Closed agporto closed 3 years ago

agporto commented 3 years ago

I was thinking of trying to implement pycpd using numba decorators, and I was wondering if you had tried it yourself and whether you think it might speed up calculations significantly. Since pycpd is straight numpy, it sounds to me like it would, but I wanted to make sure I wouldn't waste time on something you had tried. Any thoughts?

gattia commented 3 years ago

I implemented some parts of the pycpd algorithm in cython to speed up those parts which are iterative and published it as cycpd: https://github.com/gattia/cycpd

I also added some of the other original methods from the CPD paper (low rank non-rigid/deformable transform) into cycpd. I have since incorporated them back into pycpd as well - though only on development branch for now. See pull request/merge here: https://github.com/siavashk/pycpd/pull/37.
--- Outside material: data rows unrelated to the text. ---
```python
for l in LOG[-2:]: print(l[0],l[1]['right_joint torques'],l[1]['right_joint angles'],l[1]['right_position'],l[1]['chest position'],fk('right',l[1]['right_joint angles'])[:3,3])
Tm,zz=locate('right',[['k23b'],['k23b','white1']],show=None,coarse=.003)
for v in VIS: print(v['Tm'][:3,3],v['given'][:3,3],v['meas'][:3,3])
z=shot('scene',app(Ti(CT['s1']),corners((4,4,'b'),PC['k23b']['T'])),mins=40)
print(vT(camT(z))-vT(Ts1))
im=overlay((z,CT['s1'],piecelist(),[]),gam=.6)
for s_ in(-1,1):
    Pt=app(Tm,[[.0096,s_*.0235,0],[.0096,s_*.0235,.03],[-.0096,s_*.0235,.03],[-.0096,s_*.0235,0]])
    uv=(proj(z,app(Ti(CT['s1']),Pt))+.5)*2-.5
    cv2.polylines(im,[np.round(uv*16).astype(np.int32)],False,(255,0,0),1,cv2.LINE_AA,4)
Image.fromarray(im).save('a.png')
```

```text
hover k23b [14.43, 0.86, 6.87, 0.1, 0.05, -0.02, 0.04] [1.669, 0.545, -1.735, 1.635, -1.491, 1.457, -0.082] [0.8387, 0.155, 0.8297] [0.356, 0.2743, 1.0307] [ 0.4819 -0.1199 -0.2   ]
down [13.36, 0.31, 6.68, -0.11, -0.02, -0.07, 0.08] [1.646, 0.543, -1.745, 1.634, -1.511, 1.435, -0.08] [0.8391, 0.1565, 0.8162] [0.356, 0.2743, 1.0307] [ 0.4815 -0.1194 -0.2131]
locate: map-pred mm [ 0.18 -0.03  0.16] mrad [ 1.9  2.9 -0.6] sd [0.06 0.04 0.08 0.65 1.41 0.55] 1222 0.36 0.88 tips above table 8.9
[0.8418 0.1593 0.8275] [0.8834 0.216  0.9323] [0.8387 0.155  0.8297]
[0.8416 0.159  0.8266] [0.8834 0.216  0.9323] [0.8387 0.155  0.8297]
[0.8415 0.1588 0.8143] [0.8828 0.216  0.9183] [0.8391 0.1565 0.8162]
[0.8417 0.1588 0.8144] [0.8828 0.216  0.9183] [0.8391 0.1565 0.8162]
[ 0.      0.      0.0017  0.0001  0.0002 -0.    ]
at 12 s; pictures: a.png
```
From what I played around with it seemed the next thing to do to speed things up was to add the Fast Gauss Transform (FGT) from the original CPD paper. I have written about this on the readme/intro page of the cycpd repo. I haven't looked into it much, but it seems like FGT should speed up all of the methods (rigid, affine, deformable).
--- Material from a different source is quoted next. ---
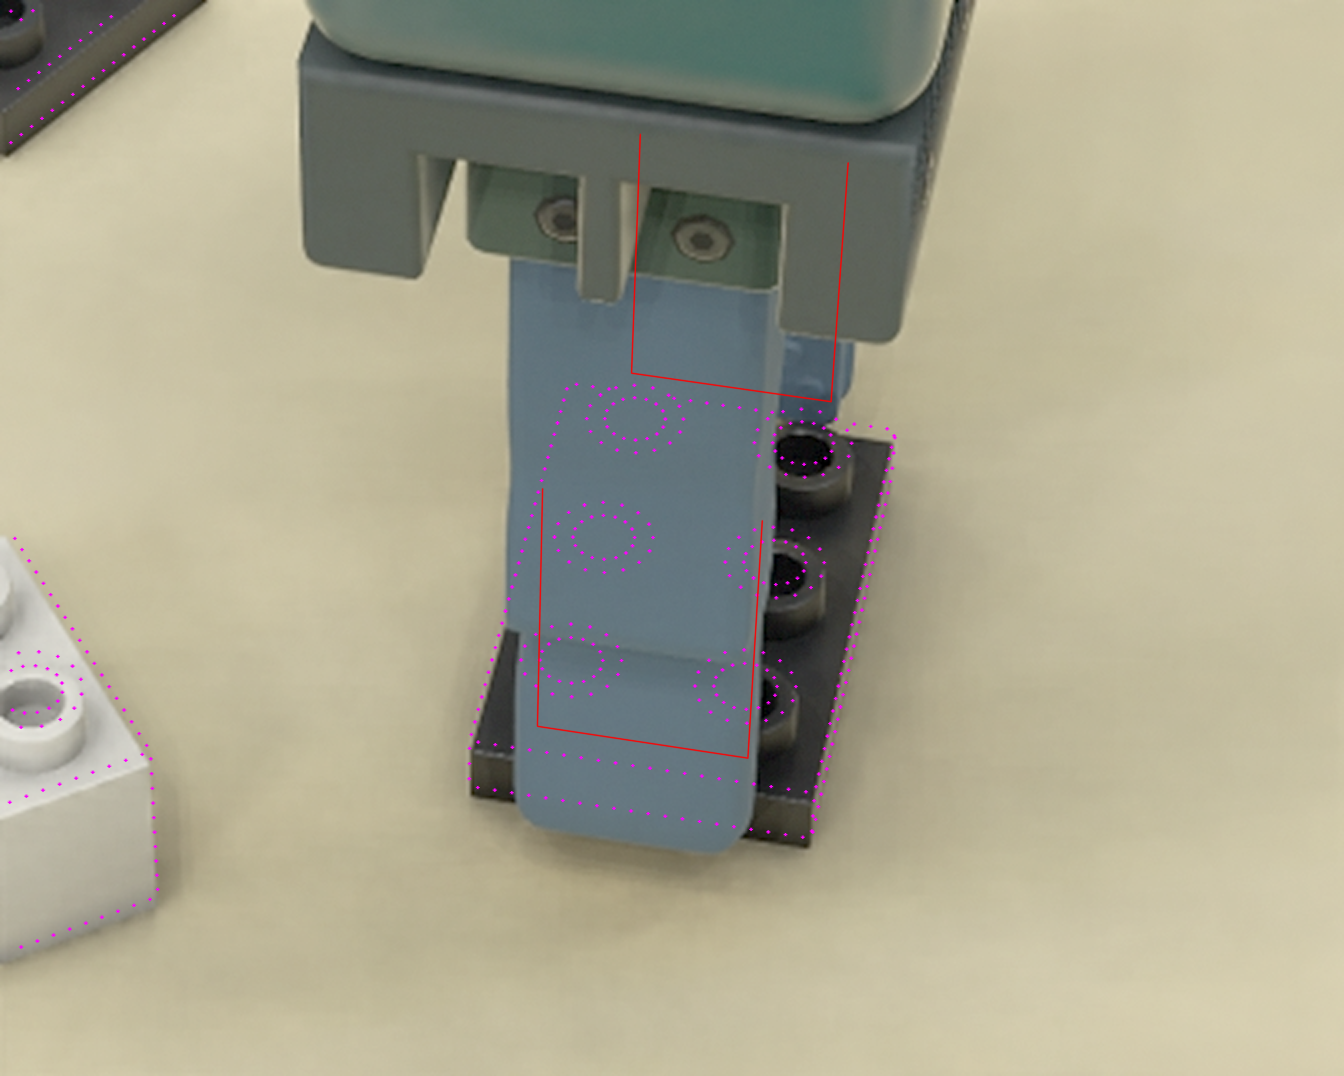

agporto commented 3 years ago

Hi Anthony. Thanks for the link. It looks awesome. I will definitely try it out and compare. Just out of curiosity, have you tried numba decorators out? If so, how do they compare with your cython compilation?
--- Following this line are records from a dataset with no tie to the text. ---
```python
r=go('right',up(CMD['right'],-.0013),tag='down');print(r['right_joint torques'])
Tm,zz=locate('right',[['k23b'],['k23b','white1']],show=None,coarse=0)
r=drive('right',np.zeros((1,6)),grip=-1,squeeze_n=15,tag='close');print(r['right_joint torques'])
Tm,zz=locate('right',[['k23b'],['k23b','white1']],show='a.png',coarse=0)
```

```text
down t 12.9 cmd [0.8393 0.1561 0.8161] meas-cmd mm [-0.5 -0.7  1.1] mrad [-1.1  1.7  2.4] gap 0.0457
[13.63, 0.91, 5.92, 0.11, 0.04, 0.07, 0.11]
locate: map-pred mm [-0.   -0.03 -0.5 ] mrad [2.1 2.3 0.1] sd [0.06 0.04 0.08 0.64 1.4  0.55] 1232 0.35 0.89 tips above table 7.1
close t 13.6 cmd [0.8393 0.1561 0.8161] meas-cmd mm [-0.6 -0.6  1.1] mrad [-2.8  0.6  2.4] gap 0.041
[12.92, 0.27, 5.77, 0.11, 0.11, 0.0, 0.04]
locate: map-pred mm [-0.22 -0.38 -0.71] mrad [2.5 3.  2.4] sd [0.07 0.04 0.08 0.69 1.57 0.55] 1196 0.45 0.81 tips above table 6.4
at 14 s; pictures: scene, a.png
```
gattia commented 3 years ago

Arthur, I dont have any experience with Numba. Though, it could be interesting due to the supposedly easy leveraging of GPUs. The below blog makes a few comparisons between Cython/Numba. I used the Cython version as a chance to learn some more Cython code as well as to speed up the python (cython) cpd version.

https://lewiscoleblog.com/cython-numba

Sounds like testing Numba is worth a try. The only thing I've read is that Numba might be more finicky to distribute than Cython.... but that might be an old problem that is solved now.

As a different note, @siavashk originally intended this to be a numpy version for teaching purposes. Though, Numba doesn't seem like it will change the code much, so maybe he's open to adding Numba, or maybe a Numba branch to keep things a little separate. Alternatively, you could create a new repo based that builds off of pycpd like I did with cycpd.

siavashk commented 3 years ago

Sorry I am kind of swamped with work. I haven't tried numba but I have heard good things about it. If you fork the project and make changes, I would be happy to help you. It would be a learning experience for me as well. I believe that the code would still be numpy readable even with numba, so people can still use it for educational purposes.

It would be really nice if you could make an example with numba decorators and show that it is faster. Something like run 1000 registrations, one with numba and one without numba and see if it is faster. This would make a good case for the integration.

agporto commented 3 years ago

@siavashk @gattia thank you both very much for the feedback. It seems that this might be an experiment worth doing. I will fork the repo and progressively work on it over the coming months. At first glance, it seems (from the numba docs) that it would be an easy conversion. I will keep you both posted. Thanks again.